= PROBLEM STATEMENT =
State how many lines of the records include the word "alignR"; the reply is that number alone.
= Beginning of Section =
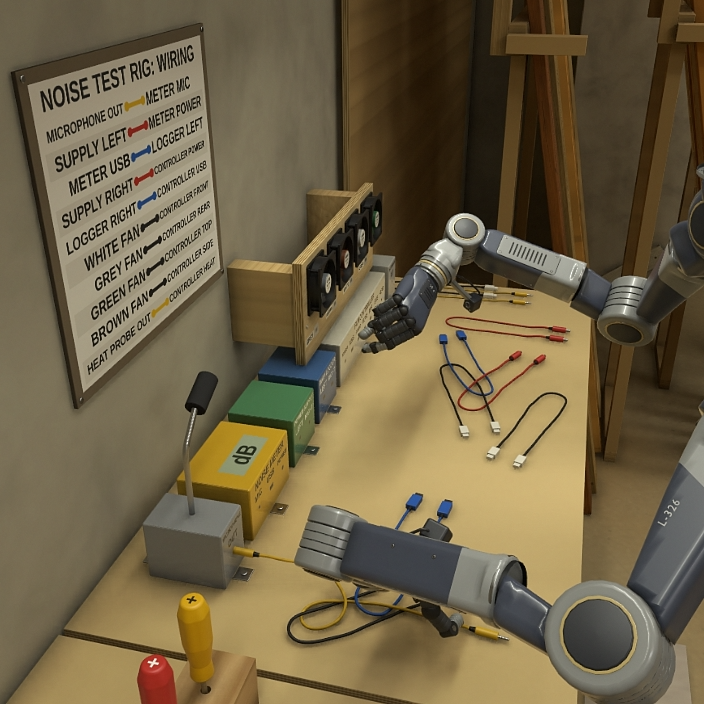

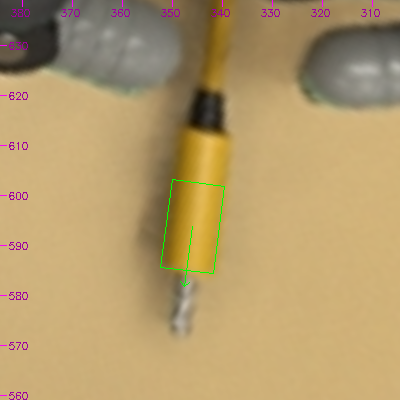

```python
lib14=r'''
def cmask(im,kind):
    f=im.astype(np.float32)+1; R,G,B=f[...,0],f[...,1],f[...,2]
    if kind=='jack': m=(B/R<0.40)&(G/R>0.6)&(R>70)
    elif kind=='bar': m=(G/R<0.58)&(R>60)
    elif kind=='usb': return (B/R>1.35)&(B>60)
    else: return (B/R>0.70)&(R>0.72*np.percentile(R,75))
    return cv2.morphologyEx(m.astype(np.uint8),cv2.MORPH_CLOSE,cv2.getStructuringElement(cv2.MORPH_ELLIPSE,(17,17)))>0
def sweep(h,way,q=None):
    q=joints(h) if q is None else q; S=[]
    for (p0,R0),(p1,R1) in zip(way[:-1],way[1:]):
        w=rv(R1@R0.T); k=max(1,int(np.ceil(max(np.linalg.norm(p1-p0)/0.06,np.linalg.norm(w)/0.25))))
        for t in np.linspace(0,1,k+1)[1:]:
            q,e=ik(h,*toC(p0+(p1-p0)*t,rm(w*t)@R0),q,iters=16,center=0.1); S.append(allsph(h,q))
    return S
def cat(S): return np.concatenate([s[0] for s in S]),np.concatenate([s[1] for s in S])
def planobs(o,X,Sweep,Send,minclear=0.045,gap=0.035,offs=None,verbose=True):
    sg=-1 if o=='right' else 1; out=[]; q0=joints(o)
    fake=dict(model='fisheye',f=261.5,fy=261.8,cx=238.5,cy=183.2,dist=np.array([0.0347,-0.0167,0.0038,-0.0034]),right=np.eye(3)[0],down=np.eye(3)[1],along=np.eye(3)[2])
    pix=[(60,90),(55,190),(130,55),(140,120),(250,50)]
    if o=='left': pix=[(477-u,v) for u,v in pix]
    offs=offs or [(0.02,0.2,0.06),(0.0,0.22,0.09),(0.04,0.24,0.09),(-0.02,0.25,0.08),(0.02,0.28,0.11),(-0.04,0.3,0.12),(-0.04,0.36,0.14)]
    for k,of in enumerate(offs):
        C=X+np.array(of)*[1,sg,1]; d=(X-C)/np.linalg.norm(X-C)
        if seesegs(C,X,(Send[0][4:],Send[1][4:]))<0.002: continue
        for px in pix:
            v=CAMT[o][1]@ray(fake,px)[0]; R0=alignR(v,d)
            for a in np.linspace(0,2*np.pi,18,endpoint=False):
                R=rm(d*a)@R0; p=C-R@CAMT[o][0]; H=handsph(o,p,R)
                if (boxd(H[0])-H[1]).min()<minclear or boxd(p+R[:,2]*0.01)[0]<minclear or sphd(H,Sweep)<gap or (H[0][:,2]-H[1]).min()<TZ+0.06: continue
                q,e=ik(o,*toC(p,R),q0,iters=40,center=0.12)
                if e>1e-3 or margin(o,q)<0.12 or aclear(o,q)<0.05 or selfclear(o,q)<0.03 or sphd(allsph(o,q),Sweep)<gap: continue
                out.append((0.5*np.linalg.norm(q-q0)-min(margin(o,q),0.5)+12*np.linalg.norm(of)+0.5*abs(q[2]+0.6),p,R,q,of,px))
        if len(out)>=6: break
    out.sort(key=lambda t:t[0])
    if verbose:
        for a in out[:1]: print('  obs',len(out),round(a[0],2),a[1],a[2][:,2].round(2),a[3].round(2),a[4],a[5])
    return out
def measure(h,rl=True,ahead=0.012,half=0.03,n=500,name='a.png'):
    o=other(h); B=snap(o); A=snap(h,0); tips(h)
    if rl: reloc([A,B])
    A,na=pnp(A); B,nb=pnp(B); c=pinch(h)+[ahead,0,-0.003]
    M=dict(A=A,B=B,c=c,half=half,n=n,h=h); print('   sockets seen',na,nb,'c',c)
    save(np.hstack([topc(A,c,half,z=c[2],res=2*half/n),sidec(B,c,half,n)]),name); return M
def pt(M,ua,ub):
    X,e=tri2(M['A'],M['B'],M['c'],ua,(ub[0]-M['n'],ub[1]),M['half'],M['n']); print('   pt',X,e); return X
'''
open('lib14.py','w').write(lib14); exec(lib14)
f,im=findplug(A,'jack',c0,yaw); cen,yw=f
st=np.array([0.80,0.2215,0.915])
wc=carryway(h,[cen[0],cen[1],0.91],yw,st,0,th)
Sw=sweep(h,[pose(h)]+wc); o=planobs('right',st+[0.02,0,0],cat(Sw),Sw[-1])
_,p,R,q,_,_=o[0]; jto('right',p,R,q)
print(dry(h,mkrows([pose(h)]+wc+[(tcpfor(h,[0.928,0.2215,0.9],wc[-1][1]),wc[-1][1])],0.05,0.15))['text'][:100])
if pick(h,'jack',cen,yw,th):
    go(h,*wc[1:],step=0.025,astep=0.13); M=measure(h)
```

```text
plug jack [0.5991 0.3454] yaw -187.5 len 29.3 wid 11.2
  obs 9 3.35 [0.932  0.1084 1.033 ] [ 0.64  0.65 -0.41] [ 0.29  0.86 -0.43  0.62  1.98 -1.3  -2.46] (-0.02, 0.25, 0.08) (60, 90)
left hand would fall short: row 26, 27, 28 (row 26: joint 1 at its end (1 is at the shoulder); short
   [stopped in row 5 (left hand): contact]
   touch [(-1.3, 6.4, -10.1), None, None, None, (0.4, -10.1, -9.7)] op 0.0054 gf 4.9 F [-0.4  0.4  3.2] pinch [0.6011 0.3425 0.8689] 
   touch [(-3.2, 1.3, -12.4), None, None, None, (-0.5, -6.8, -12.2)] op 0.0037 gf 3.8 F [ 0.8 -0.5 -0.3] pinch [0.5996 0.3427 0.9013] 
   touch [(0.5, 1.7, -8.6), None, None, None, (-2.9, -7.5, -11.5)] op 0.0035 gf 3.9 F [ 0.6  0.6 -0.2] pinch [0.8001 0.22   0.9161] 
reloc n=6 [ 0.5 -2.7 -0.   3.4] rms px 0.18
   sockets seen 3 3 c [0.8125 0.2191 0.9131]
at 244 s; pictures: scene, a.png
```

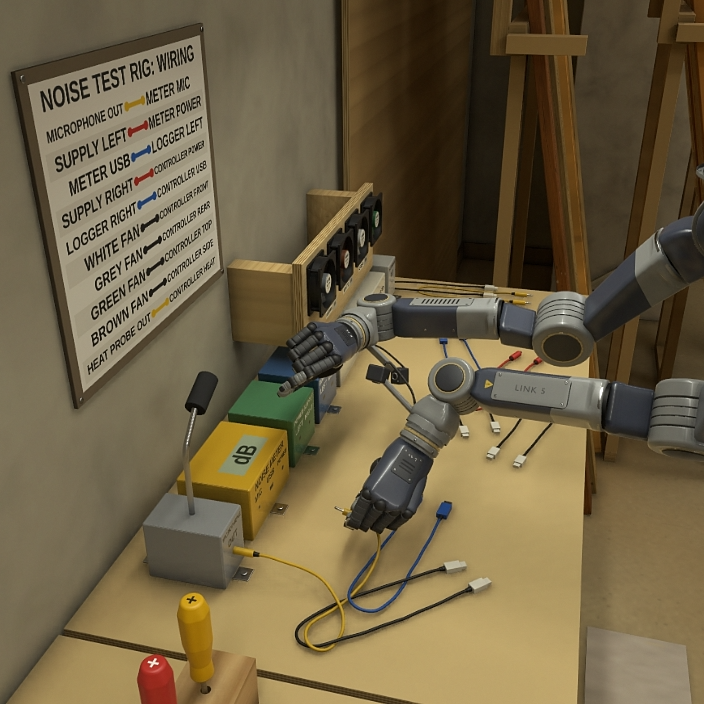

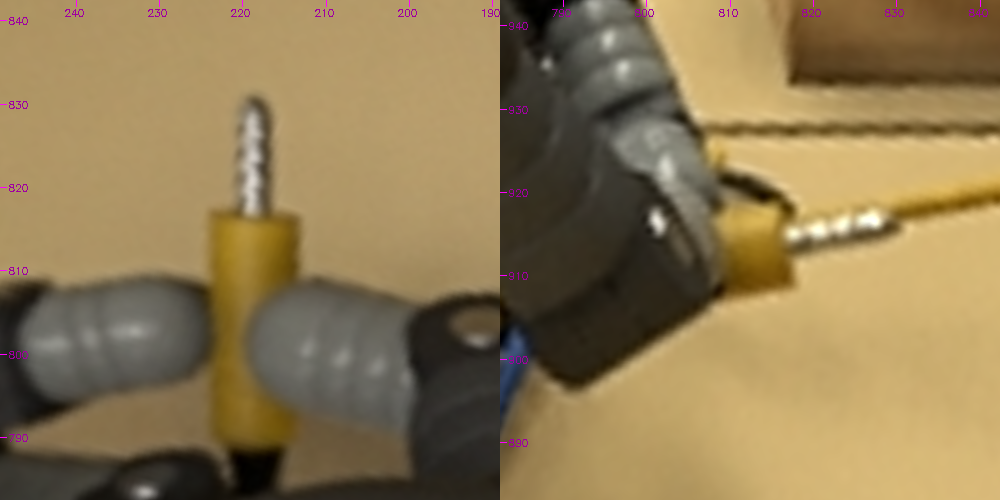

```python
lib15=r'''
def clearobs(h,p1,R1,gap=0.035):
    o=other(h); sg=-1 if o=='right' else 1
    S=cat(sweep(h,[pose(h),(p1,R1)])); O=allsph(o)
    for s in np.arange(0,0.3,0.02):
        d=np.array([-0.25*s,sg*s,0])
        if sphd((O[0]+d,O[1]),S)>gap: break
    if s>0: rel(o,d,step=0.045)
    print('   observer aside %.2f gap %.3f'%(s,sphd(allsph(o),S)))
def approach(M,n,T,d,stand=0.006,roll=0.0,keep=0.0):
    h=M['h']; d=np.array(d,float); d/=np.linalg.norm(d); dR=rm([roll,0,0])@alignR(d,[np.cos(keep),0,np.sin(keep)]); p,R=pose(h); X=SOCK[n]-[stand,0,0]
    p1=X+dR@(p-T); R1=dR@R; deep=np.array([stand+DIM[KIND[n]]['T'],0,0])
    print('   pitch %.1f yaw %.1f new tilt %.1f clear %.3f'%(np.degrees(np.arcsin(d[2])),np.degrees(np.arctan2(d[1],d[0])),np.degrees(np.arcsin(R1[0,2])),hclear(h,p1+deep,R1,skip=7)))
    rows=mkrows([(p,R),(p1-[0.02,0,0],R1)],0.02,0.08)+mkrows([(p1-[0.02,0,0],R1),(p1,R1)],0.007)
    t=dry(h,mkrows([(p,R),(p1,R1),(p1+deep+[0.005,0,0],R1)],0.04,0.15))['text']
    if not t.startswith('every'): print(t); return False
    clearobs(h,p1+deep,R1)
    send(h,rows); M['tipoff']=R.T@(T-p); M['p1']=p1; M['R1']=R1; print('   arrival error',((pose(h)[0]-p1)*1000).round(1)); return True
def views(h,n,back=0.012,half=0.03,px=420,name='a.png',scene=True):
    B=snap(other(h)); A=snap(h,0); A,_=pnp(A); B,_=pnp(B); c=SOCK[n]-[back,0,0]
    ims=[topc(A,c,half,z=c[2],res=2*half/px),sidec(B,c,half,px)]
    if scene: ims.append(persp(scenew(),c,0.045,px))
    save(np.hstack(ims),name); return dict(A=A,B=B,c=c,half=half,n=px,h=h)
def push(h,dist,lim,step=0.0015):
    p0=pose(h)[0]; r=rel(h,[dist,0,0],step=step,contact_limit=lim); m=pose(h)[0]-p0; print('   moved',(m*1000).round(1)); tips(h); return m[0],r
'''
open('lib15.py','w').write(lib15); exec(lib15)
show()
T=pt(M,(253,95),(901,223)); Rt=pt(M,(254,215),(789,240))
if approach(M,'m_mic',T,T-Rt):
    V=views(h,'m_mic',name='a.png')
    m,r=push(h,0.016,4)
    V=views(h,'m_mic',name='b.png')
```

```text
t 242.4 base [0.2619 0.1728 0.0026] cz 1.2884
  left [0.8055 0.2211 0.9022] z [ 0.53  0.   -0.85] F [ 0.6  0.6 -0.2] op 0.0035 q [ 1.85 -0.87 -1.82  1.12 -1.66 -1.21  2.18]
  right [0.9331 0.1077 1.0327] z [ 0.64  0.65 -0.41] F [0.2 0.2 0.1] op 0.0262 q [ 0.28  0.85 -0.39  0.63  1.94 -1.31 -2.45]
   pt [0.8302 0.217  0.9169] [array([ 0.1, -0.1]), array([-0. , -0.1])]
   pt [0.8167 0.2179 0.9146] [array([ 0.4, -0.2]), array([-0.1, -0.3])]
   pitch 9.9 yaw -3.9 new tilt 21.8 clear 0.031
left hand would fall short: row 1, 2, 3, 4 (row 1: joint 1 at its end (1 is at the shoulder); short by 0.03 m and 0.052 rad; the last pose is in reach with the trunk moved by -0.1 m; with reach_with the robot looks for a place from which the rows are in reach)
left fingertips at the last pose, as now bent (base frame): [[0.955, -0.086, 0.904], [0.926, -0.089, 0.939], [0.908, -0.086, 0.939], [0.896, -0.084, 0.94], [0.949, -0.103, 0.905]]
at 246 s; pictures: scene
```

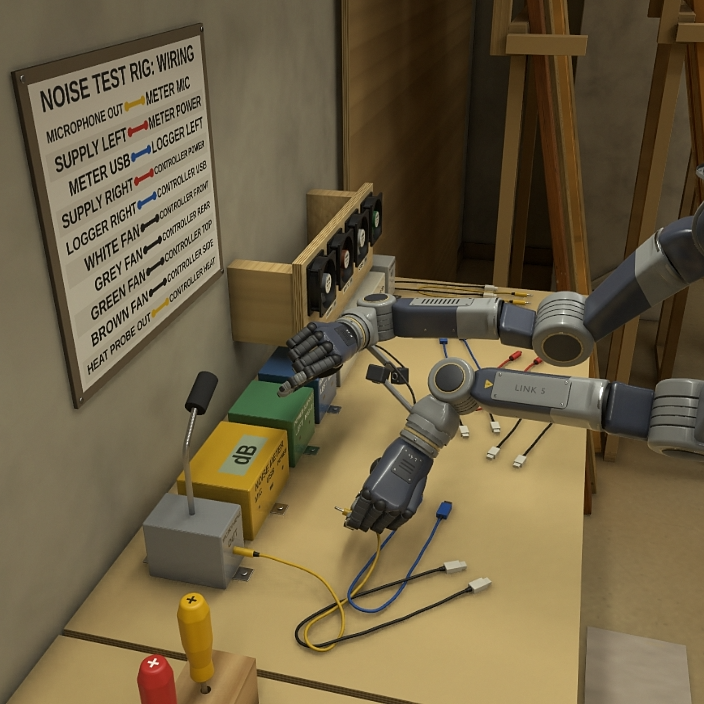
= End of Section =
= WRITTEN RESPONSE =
2